Workbench with vintage Soviet equipment

One of the challenges of conducting independent research in 2025 is acquiring proper measurement equipment on a budget that can best be described as “minimal.”

Fortunately, the internet has made it possible to purchase decommissioned scientific instruments from around the world, often at prices that suggest the sellers have no idea what they possess. This is both a blessing and a source of constant disappointment.

The Process

My methodology for online equipment acquisition has evolved over the past decade:

Step 1: Search with Vague Terms

Sellers of Soviet-era equipment often do not know the proper terminology. I have found valuable instruments listed as:

  • “Old electrical box with dial”
  • “Vintage Russian measurement thing”
  • “Soviet oscillator??? works maybe”
  • “Laboratory equipment from grandfather”

The key is to search for misspellings, approximate descriptions, and desperate-sounding listings.

Step 2: Examine Photos Carefully

Most sellers provide 2-3 blurry photographs taken with inadequate lighting. From these, I must determine:

  • Whether the device is actually what I need
  • If any critical components are missing
  • The approximate state of decay
  • Whether those are water stains or something worse

I have developed what I believe is a professional-level skill at identifying equipment from partial shadows and out-of-focus control panels.

Step 3: Ask Questions That Cannot Be Answered

“Does the calibration hold within ±5% over the full range?”

The seller responds: “It turns on. Has some lights.”

This tells me nothing and everything.

Step 4: Make Peace with Uncertainty

Eventually, I click “Buy Now” and enter a state of philosophical acceptance. Either:

  1. The device will arrive and work (15% probability)
  2. The device will arrive and partially work (40% probability)
  3. The device will arrive and not work but be repairable (30% probability)
  4. The device will arrive and be completely unusable (10% probability)
  5. The device will not arrive at all (5% probability)

Recent Acquisitions

Success: Б5-71/3 Function Generator (1987)

Purchased for $35 USD from a seller in Yekaterinburg who described it as “old radio equipment, has buttons.”

Status: Partially functional

  • Frequency range: Works from 10 Hz to ~200 kHz (specifications claim to 1 MHz)
  • Amplitude control: Functions, but not linearly
  • Waveforms: Sine wave is perfect, square wave is more of a “rounded rectangle wave,” triangle wave resembles “disappointed hill wave”

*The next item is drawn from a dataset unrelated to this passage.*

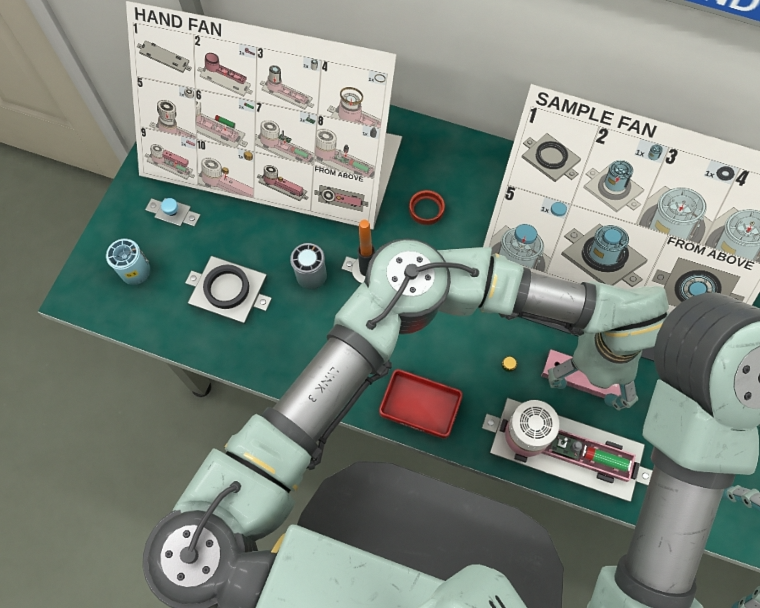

Overall assessment: Worth $35

Mixed Result: Oscilloscope Probes (Unknown Origin)

Purchased a set of five oscilloscope probes for $12 USD. Description: “Oscilloscope accessories, Soviet, vintage.”

Status: Three work perfectly, one is intermittent, one appears to be a broken pen

Overall assessment: $12 for three working probes is acceptable; the broken pen adds character

Disaster: “Working Power Supply”

Purchased for $60 USD what was advertised as a “fully functional laboratory power supply, recently tested.”

Status upon arrival:

  • Output terminals corroded to point of unrecognizability
  • Internal capacitors had visibly leaked
  • Transformer made concerning buzzing sound
  • “Recently tested” apparently meant “we plugged it in and it didn’t immediately explode”

Overall assessment: Now source of spare parts worth approximately $15

The Philosophy

Some might ask: “Why not simply purchase new equipment from reputable suppliers?”

The answer is complex:

  1. Budget constraints: New equipment costs 20-50x more
  2. Character: Soviet-era instruments have personality (and quirks that must be understood)
  3. Availability: Modern equipment often has “helpful” features I don’t need and cannot disable
  4. The Hunt: There is satisfaction in finding functional equipment that others have discarded
  5. Stubbornness: Possibly this is the main reason

Current Wishlist

I am currently searching for:

  • Г3-112 frequency synthesizer (1980s era)
  • Any working spectrum analyzer from before 1995
  • Ц4342 digital multimeter to compare against my analog Ц4353
  • Replacement probe for Tektronix oscilloscope (good luck to me)

If you, dear reader, happen to have any of these gathering dust in a closet, please contact me. I promise to give them a home where they will be used for measurements of questionable scientific value.

Conclusion

Online equipment acquisition is part skill, part luck, and part willingness to accept disappointment. It is not unlike experimental physics itself.

Tomorrow, a package arrives from Novosibirsk. The seller description: “Box with wires and meters. Old. Science?”

I am optimistic. Experience suggests I should not be.


Update: The package from Novosibirsk contained Soviet-era Christmas lights and a telephone. Neither is what I ordered, but the telephone actually works.